Mineralogy, Geochemistry, and Genesis of Kaolinitic Claystone Deposits in the Datong Coalfield, Northern China

Gray-black kaolinitic claystones of industrial value are abundant in Upper Carboniferous–Lower Permian coal-bearing strata of the Datong Coalfield of northern China. The main types are tonsteins and cryptocrystalline kaolinitic claystones, distinguished by the thinness and greater crystallinity of kaolinite in the former and by the presence of detrital illite and authigenic pyrite in the latter. In order to determine the formation history of these two types of kaolinitic claystone, the petrological, mineralogical, and geochemical characteristics of borehole samples from the Upper Carboniferous Taiyuan Formation which comprises siliciclastics and coal seams deposited in a coastal environment, were analyzed. In addition to kaolinite, the claystones contain subordinate illite, quartz, pyrite, anatase, feldspar, siderite, and calcite. The tonsteins and cryptocrystalline kaolinitic claystones have different sources, as shown by petrographic data, elemental ratios, and chondrite-normalized rare earth element (REE) patterns. The volcanic origin of the tonsteins is revealed by an abundance of volcanic quartz and vitric fragments as well as Al2O3/TiO2, Zr/Hf, and Nb/Ta ratios consistent with a felsic igneous source. Their REE fraction was derived from feldspars or micas of the parent rocks, and the fraction decreased with alteration of these minerals to kaolinite. The sedimentary origin of the cryptocrystalline kaolinitic claystones is revealed by an abundance of detrital quartz and illite grains derived from either granite or sedimentary upper crust, and by the total REE contents (ΣREE) and (La/Yb)N values which are consistent with granitic material.
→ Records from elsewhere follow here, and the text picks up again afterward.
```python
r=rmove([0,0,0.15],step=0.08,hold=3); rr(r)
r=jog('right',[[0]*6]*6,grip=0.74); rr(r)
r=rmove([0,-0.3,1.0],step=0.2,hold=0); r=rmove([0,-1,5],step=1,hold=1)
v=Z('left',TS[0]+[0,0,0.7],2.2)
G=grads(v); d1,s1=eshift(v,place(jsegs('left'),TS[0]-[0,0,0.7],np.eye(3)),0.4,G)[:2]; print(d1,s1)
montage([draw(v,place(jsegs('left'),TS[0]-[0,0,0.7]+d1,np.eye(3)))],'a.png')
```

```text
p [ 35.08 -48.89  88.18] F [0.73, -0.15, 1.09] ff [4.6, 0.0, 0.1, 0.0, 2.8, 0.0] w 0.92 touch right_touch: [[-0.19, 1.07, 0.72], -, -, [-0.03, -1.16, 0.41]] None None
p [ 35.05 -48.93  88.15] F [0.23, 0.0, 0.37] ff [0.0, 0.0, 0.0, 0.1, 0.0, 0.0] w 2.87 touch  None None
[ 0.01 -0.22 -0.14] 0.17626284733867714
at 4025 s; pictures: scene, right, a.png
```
Their depositional environment was in a transitional (coastal) setting (as shown by intermediate Sr/Ba ratios) hosting an open acidic hydrologic system (as shown by high chemical index of alteration (CIA) values indicative of intensive chemical weathering) that was suboxic to anoxic (as shown by high U/Th ratios and trace-metal enrichment factors). The present chemistry of these claystones was thus controlled by a combination of parent rock type and diagenetic alteration.